TODAY’S HISTORY LESSON: JULY 12
1096 Crusaders under Peter the Hermit reached Sofia, Bulgaria. There they met their Byzantine escort, which brought them safely the rest of the way to Constantinople. by August 1.
1290 Jews are expelled from England by order of King Edward I
1543 England’s King Henry VIII married his sixth and last wife, Catherine Parr.
1679 Britain’s King Charles II ratifies Habeas Corpus Act allowing prisoners right to be imprisoned to be examined by a court
1690 Battle of Boyne: in Ireland, Protestant King William III defeats English Catholic King James II
1862 President Abraham Lincoln signs into law a measure calling for the awarding of a U.S. Army Medal of Honor, in the name of Congress, “to such noncommissioned officers and privates as shall most distinguish themselves by their gallantry in action, and other soldier-like qualities during the present insurrection.” The previous December, Lincoln had approved a provision creating a U.S. Navy Medal of Valor, which was the basis of the Army Medal of Honor created by Congress in July 1862.

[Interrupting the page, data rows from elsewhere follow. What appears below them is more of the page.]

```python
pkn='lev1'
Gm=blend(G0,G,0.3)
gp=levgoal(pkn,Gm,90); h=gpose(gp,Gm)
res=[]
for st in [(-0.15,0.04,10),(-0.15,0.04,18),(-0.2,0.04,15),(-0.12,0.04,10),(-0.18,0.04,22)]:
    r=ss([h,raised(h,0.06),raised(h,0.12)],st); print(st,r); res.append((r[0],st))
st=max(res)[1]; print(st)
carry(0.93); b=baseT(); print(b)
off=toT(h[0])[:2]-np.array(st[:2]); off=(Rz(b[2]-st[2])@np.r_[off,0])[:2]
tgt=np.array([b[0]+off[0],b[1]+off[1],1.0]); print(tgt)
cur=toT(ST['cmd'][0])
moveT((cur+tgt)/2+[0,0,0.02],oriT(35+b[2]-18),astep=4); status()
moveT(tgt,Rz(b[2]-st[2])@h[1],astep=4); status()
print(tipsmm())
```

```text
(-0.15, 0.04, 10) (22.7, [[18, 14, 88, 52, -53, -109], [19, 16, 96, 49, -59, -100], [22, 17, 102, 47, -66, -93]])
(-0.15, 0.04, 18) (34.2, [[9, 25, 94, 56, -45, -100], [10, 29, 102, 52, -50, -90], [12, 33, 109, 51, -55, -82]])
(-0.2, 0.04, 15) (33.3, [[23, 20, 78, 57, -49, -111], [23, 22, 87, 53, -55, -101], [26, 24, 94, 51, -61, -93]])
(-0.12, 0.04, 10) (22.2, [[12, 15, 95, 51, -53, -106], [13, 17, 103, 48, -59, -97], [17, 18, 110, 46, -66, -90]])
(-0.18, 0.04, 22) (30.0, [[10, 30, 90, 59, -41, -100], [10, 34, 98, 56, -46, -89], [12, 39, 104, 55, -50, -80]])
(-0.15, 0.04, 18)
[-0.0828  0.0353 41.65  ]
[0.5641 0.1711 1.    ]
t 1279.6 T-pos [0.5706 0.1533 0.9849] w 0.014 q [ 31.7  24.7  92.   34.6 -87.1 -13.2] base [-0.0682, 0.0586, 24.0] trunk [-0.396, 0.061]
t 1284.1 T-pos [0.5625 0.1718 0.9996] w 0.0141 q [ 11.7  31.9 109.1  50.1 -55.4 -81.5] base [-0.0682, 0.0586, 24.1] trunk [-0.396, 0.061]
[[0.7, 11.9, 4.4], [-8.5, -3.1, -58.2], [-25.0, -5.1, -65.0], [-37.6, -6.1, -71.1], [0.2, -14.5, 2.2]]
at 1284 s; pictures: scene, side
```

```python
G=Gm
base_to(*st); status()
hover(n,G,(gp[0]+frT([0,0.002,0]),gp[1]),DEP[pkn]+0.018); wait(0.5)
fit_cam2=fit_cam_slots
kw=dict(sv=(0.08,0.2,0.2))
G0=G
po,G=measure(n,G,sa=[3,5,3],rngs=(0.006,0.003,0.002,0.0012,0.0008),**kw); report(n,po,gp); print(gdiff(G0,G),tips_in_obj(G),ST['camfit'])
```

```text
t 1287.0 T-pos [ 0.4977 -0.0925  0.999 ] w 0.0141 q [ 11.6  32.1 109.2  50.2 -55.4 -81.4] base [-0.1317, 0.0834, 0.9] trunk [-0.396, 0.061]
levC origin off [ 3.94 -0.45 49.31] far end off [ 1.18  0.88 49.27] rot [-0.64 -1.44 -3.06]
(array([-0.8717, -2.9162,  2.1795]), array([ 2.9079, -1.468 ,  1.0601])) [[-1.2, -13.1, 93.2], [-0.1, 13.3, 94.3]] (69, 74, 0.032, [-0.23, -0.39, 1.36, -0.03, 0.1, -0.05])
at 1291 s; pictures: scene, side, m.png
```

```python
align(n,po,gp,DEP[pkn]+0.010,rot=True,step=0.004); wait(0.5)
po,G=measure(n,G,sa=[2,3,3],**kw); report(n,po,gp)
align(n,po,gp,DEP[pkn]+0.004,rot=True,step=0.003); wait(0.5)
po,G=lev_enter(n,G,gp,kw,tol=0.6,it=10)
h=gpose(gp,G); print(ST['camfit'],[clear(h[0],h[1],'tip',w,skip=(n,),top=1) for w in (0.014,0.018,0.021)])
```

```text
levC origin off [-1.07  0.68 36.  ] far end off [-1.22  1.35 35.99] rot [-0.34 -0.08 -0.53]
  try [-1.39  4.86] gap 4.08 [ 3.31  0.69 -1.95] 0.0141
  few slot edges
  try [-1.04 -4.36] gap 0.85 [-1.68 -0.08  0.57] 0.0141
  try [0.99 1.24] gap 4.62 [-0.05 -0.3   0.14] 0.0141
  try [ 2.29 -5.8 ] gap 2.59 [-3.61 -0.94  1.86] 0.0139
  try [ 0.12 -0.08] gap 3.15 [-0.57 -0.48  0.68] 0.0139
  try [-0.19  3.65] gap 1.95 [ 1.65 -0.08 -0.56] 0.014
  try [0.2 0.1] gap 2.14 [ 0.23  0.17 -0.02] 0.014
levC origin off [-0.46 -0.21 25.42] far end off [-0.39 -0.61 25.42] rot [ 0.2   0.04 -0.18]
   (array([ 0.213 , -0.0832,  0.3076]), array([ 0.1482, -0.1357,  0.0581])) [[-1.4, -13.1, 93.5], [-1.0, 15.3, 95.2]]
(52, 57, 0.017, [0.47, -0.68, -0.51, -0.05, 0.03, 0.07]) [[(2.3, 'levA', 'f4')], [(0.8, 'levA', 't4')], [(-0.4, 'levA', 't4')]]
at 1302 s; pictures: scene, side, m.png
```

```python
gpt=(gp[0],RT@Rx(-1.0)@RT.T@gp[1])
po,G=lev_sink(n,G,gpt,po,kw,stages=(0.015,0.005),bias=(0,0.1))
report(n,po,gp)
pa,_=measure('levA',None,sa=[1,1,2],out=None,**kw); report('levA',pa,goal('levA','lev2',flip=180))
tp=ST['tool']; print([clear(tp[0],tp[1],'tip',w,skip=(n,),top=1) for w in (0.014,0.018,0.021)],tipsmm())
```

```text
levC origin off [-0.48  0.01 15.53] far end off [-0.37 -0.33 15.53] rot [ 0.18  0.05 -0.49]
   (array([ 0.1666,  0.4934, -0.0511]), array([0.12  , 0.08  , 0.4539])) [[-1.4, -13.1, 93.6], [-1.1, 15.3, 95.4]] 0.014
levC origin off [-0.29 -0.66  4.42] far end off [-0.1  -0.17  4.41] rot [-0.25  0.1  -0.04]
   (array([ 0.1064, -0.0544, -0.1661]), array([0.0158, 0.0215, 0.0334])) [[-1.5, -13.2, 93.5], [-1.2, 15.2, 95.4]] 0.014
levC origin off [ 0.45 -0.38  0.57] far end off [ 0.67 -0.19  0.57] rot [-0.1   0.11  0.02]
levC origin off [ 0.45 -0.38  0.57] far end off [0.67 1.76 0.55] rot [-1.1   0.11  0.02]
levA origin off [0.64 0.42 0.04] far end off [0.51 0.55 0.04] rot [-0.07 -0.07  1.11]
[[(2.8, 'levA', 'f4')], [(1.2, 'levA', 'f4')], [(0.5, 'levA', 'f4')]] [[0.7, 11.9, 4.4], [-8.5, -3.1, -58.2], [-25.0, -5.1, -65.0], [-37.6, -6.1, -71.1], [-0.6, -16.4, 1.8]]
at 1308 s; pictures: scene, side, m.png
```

1913 150,000 Ulstermen gather and resolve to resist Irish Home Rule by force of arms; since the British Liberals have promised the Irish nationalists Home Rule, civil war appears imminent
1933 Congress passes 1st minimum wage law (33 cents per hour)
1951 Mob tries to keep black family from moving into all-white Cicero Ill
1954 President Dwight D. Eisenhower proposes a highway modernization program, with costs to be shared by federal and state governments.
1957 The U.S. surgeon general, Leroy E. Burney, reports that there is a direct link between smoking and lung cancer.
1960 The first Etch-A-Sketch went on sale.
1963 The infamous moors murderers begin their killing spree when 16 yr old Pauline Reade is abducted by Ian Brady and Myra Hindley, the so-called “Moors Murderers,” launching a series of cruel murders lasting over two years.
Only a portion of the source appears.